Всего лишь на мгновение мы встретились с подружкой глазами. Я видела, как она в изумлении распахнула их. Я тихонько помотала головой, давая знак, чтобы не подходила. Зорька закусила губу.

Как же я маялась, желая встретиться с подругой и в то же время боясь покинуть комнату. Братья неотлучно находились при мне, и заикнуться о том, что надобно одной сходить в туалет во дворе, и речи не шло. Один из них всегда сопровождал меня даже туда.

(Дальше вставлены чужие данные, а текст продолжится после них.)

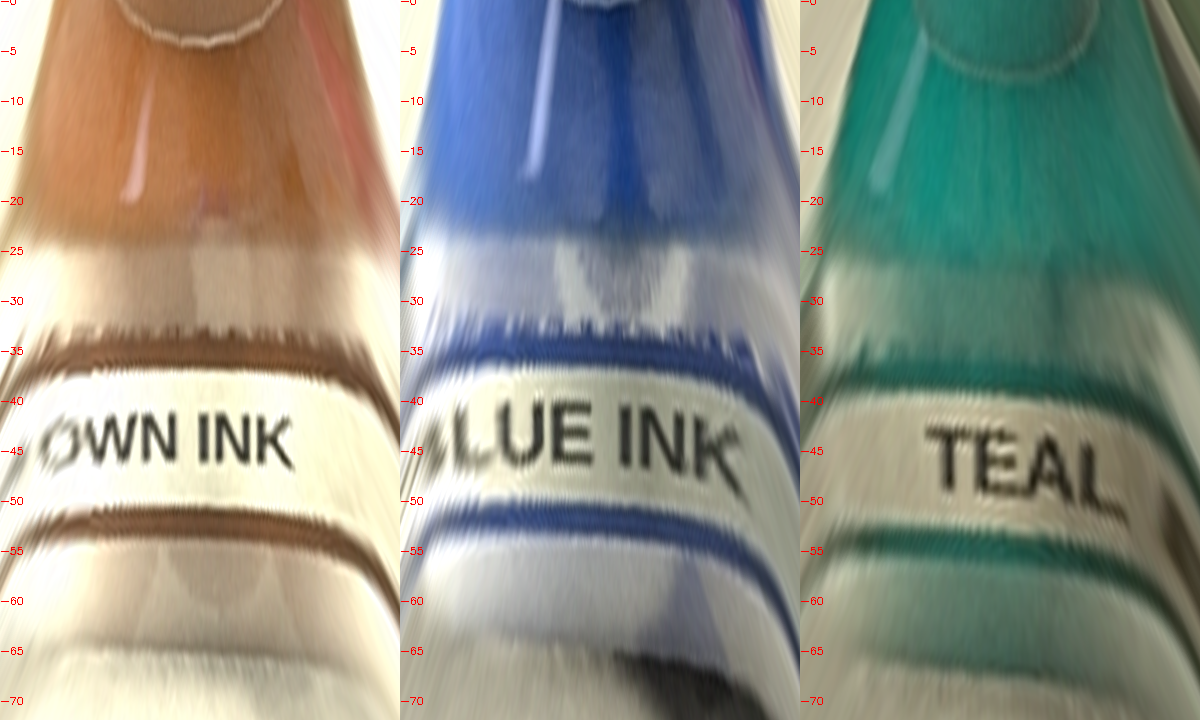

Уже улеглись спать, когда в дверь постучали. Открыл Младший. Трясущийся слуга пролепетал, что на конюшне неспокойно. Нескольких коней увели воры. Надобно проверить, целы ли наши.

– Я видела конокрадов внизу, – подлила я масла в огонь. – Среди них есть один сняголов по имени Гожо. Дерзкий. Чуть что хватается за нож. Его князь Олег за многочисленные убийства разыскивает.

– Будь осторожен, брат, – напутствовала Младшего Старший, давая тому оружие. Клинок исчез за голенищем.

Сам тоже быстро оделся. На меня взглянул строго. Вышел на мгновение в коридор, окликнул кого-то. Потом вернулся с горшком. Без слов сунул тот под мою кровать.

– Неспокойно сегодня будет. Не надо во двор выходить.

Я кивнула и повыше натянула на себя одеяло.

Когда за окном раздались крики, Старший не выдержал, открыл, чтобы посмотреть. Какая–то женщина истошно вопила: «Убили! Убили!!!».

– Идите, – сказала я. – Вдруг брату нужна помощь? Я никуда не денусь. Запрусь. Постучитесь в дверь условным знаком, тогда засов открою.

– Два и два раза с перерывом, – сказал Старший, накидывая на себя армяк. Его обычно румяное лицо сделалось серым. – И чтобы носа наружу не высовывала.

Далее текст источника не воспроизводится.